As part of this, following work we were doing last year on local health problems, we have become a sentinel practice in a project looking at how data from general practice can be made meaningful. This is happening now with six other practices in the region.

My pulse reaches about 150! Is this the way forward? Can we really find out what our patients need - and what they want - and make some sense of it? With regard to resources, I don’t see the possibility of a huge cake, and I would swap varicose vein operations for community psychiatric nurses anytime, but there must be some incentive to spur us on.

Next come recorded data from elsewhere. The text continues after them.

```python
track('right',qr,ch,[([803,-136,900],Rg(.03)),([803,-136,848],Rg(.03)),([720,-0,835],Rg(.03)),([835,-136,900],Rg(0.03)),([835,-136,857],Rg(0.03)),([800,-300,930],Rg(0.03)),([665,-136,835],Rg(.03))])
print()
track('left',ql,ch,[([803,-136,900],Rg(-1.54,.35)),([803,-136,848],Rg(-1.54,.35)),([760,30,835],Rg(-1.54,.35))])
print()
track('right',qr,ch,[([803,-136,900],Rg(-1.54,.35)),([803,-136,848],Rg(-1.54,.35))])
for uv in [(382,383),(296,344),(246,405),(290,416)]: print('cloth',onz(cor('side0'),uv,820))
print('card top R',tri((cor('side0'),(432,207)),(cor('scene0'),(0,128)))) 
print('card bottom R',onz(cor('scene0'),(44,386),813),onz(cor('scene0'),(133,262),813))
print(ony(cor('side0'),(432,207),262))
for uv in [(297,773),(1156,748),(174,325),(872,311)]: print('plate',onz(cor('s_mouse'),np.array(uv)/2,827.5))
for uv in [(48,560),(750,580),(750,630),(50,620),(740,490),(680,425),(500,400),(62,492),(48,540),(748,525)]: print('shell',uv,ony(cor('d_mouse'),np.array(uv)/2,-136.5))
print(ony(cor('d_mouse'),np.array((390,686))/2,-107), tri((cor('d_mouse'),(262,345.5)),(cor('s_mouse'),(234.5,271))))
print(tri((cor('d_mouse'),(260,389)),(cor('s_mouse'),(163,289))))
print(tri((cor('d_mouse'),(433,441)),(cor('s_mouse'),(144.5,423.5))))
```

GPs in east London drew up a ‘wish list’, only to find their was no money to pay for it. We had this idea too - to record our fantasies of what patients might benefit from in an ideal world. Somewhere the ideal and the real might coincide, and make all this worthwhile.

And what of the patients? I’d love to sit quietly in a university department for two hours a week just thinking, but this would involve a lot more than just thought. It would need time, and plenty of energy. We must be paid for our time and not be drowned in another wave of meetings. But even if we are paid, where does the time spent with our patients go to? This year, for the first time in 15 years, we have not been able to find a trainee GP. Where have they all gone? Is it because they already see a contradiction between the GPs that we are, sitting back, listening, finding time to empathise, and the GPs of the future who, maybe for all the right reasons, sit in meeting rooms planning for a dream?